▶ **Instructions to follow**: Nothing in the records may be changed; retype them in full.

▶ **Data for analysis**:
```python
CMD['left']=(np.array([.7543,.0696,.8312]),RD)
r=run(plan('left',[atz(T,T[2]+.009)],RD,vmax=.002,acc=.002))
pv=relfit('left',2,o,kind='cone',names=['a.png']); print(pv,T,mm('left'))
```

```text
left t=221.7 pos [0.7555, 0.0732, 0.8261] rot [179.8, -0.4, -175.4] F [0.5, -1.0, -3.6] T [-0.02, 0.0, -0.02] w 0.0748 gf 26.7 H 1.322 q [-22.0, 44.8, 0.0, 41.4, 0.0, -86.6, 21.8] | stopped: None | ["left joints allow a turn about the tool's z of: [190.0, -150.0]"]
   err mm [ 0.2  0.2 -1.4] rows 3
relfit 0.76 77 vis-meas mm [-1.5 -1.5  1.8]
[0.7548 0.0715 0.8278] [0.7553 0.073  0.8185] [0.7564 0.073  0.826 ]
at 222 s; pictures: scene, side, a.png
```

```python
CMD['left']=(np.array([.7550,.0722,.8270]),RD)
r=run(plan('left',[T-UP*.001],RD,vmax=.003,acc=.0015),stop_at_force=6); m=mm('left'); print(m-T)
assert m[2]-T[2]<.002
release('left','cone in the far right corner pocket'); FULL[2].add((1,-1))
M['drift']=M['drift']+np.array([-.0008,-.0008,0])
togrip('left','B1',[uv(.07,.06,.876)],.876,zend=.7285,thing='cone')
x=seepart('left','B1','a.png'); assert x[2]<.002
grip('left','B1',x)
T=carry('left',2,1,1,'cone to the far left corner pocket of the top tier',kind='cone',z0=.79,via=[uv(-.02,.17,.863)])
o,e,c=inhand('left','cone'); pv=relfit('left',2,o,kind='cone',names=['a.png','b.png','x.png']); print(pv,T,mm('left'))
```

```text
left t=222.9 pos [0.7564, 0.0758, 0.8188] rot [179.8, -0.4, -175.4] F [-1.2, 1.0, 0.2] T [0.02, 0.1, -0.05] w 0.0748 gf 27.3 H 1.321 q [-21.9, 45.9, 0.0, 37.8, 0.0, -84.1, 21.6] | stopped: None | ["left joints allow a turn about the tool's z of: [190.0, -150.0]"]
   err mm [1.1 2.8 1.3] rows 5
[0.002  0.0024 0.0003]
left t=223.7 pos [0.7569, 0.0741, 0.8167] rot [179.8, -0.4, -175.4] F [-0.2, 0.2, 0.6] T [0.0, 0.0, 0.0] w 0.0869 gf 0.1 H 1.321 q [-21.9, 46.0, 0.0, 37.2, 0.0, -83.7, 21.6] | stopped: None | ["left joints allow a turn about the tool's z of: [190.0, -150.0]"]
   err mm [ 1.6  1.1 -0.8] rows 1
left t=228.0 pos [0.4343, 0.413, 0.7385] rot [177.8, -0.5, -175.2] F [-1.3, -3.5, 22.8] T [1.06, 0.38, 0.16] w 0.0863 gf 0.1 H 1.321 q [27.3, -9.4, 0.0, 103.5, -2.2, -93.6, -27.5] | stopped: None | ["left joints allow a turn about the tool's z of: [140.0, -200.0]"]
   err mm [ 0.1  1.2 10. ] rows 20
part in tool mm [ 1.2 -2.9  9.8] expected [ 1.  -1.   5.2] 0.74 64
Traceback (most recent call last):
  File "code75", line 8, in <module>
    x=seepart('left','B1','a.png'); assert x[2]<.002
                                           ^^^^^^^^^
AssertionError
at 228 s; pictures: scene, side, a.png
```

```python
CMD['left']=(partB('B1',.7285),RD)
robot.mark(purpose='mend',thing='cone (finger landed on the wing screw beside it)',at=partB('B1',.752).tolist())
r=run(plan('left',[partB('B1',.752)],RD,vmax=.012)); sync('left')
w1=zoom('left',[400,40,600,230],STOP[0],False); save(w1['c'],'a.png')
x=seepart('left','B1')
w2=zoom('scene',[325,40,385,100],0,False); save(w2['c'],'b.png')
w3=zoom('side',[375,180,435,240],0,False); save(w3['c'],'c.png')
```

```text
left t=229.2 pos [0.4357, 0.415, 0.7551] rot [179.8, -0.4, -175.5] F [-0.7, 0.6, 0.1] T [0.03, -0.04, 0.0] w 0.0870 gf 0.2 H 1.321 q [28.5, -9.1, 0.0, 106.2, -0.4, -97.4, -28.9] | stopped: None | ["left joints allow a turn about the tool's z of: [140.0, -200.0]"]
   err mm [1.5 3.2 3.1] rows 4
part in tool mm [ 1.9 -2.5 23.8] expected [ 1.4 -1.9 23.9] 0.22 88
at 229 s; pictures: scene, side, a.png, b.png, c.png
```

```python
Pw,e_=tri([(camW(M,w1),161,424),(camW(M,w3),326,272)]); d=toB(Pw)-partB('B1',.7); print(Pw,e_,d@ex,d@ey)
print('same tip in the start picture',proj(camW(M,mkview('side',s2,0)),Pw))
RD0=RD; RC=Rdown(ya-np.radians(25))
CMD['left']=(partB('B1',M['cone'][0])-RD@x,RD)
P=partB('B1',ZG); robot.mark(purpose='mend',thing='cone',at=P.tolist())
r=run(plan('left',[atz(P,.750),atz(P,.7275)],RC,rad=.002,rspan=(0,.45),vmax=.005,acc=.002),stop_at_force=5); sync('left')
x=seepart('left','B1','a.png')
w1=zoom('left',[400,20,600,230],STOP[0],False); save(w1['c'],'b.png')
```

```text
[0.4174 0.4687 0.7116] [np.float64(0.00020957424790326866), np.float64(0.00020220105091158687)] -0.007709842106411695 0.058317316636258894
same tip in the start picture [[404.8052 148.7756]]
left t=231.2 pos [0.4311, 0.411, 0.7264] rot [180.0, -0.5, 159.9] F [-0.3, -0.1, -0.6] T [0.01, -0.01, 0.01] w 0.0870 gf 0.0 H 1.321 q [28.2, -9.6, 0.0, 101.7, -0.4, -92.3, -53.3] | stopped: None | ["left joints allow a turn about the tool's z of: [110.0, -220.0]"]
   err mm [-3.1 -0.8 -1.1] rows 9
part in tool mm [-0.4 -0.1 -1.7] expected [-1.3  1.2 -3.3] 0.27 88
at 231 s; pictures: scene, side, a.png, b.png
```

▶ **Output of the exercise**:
```python
CMD['left']=(np.array([.7543,.0696,.8312]),RD)
r=run(plan('left',[atz(T,T[2]+.009)],RD,vmax=.002,acc=.002))
pv=relfit('left',2,o,kind='cone',names=['a.png']); print(pv,T,mm('left'))
```

```text
left t=221.7 pos [0.7555, 0.0732, 0.8261] rot [179.8, -0.4, -175.4] F [0.5, -1.0, -3.6] T [-0.02, 0.0, -0.02] w 0.0748 gf 26.7 H 1.322 q [-22.0, 44.8, 0.0, 41.4, 0.0, -86.6, 21.8] | stopped: None | ["left joints allow a turn about the tool's z of: [190.0, -150.0]"]
   err mm [ 0.2  0.2 -1.4] rows 3
relfit 0.76 77 vis-meas mm [-1.5 -1.5  1.8]
[0.7548 0.0715 0.8278] [0.7553 0.073  0.8185] [0.7564 0.073  0.826 ]
at 222 s; pictures: scene, side, a.png
```

```python
CMD['left']=(np.array([.7550,.0722,.8270]),RD)
r=run(plan('left',[T-UP*.001],RD,vmax=.003,acc=.0015),stop_at_force=6); m=mm('left'); print(m-T)
assert m[2]-T[2]<.002
release('left','cone in the far right corner pocket'); FULL[2].add((1,-1))
M['drift']=M['drift']+np.array([-.0008,-.0008,0])
togrip('left','B1',[uv(.07,.06,.876)],.876,zend=.7285,thing='cone')
x=seepart('left','B1','a.png'); assert x[2]<.002
grip('left','B1',x)
T=carry('left',2,1,1,'cone to the far left corner pocket of the top tier',kind='cone',z0=.79,via=[uv(-.02,.17,.863)])
o,e,c=inhand('left','cone'); pv=relfit('left',2,o,kind='cone',names=['a.png','b.png','x.png']); print(pv,T,mm('left'))
```

```text
left t=222.9 pos [0.7564, 0.0758, 0.8188] rot [179.8, -0.4, -175.4] F [-1.2, 1.0, 0.2] T [0.02, 0.1, -0.05] w 0.0748 gf 27.3 H 1.321 q [-21.9, 45.9, 0.0, 37.8, 0.0, -84.1, 21.6] | stopped: None | ["left joints allow a turn about the tool's z of: [190.0, -150.0]"]
   err mm [1.1 2.8 1.3] rows 5
[0.002  0.0024 0.0003]
left t=223.7 pos [0.7569, 0.0741, 0.8167] rot [179.8, -0.4, -175.4] F [-0.2, 0.2, 0.6] T [0.0, 0.0, 0.0] w 0.0869 gf 0.1 H 1.321 q [-21.9, 46.0, 0.0, 37.2, 0.0, -83.7, 21.6] | stopped: None | ["left joints allow a turn about the tool's z of: [190.0, -150.0]"]
   err mm [ 1.6  1.1 -0.8] rows 1
left t=228.0 pos [0.4343, 0.413, 0.7385] rot [177.8, -0.5, -175.2] F [-1.3, -3.5, 22.8] T [1.06, 0.38, 0.16] w 0.0863 gf 0.1 H 1.321 q [27.3, -9.4, 0.0, 103.5, -2.2, -93.6, -27.5] | stopped: None | ["left joints allow a turn about the tool's z of: [140.0, -200.0]"]
   err mm [ 0.1  1.2 10. ] rows 20
part in tool mm [ 1.2 -2.9  9.8] expected [ 1.  -1.   5.2] 0.74 64
Traceback (most recent call last):
  File "code75", line 8, in <module>
    x=seepart('left','B1','a.png'); assert x[2]<.002
                                           ^^^^^^^^^
AssertionError
at 228 s; pictures: scene, side, a.png
```

```python
CMD['left']=(partB('B1',.7285),RD)
robot.mark(purpose='mend',thing='cone (finger landed on the wing screw beside it)',at=partB('B1',.752).tolist())
r=run(plan('left',[partB('B1',.752)],RD,vmax=.012)); sync('left')
w1=zoom('left',[400,40,600,230],STOP[0],False); save(w1['c'],'a.png')
x=seepart('left','B1')
w2=zoom('scene',[325,40,385,100],0,False); save(w2['c'],'b.png')
w3=zoom('side',[375,180,435,240],0,False); save(w3['c'],'c.png')
```

```text
left t=229.2 pos [0.4357, 0.415, 0.7551] rot [179.8, -0.4, -175.5] F [-0.7, 0.6, 0.1] T [0.03, -0.04, 0.0] w 0.0870 gf 0.2 H 1.321 q [28.5, -9.1, 0.0, 106.2, -0.4, -97.4, -28.9] | stopped: None | ["left joints allow a turn about the tool's z of: [140.0, -200.0]"]
   err mm [1.5 3.2 3.1] rows 4
part in tool mm [ 1.9 -2.5 23.8] expected [ 1.4 -1.9 23.9] 0.22 88
at 229 s; pictures: scene, side, a.png, b.png, c.png
```

```python
Pw,e_=tri([(camW(M,w1),161,424),(camW(M,w3),326,272)]); d=toB(Pw)-partB('B1',.7); print(Pw,e_,d@ex,d@ey)
print('same tip in the start picture',proj(camW(M,mkview('side',s2,0)),Pw))
RD0=RD; RC=Rdown(ya-np.radians(25))
CMD['left']=(partB('B1',M['cone'][0])-RD@x,RD)
P=partB('B1',ZG); robot.mark(purpose='mend',thing='cone',at=P.tolist())
r=run(plan('left',[atz(P,.750),atz(P,.7275)],RC,rad=.002,rspan=(0,.45),vmax=.005,acc=.002),stop_at_force=5); sync('left')
x=seepart('left','B1','a.png')
w1=zoom('left',[400,20,600,230],STOP[0],False); save(w1['c'],'b.png')
```

```text
[0.4174 0.4687 0.7116] [np.float64(0.00020957424790326866), np.float64(0.00020220105091158687)] -0.007709842106411695 0.058317316636258894
same tip in the start picture [[404.8052 148.7756]]
left t=231.2 pos [0.4311, 0.411, 0.7264] rot [180.0, -0.5, 159.9] F [-0.3, -0.1, -0.6] T [0.01, -0.01, 0.01] w 0.0870 gf 0.0 H 1.321 q [28.2, -9.6, 0.0, 101.7, -0.4, -92.3, -53.3] | stopped: None | ["left joints allow a turn about the tool's z of: [110.0, -220.0]"]
   err mm [-3.1 -0.8 -1.1] rows 9
part in tool mm [-0.4 -0.1 -1.7] expected [-1.3  1.2 -3.3] 0.27 88
at 231 s; pictures: scene, side, a.png, b.png
```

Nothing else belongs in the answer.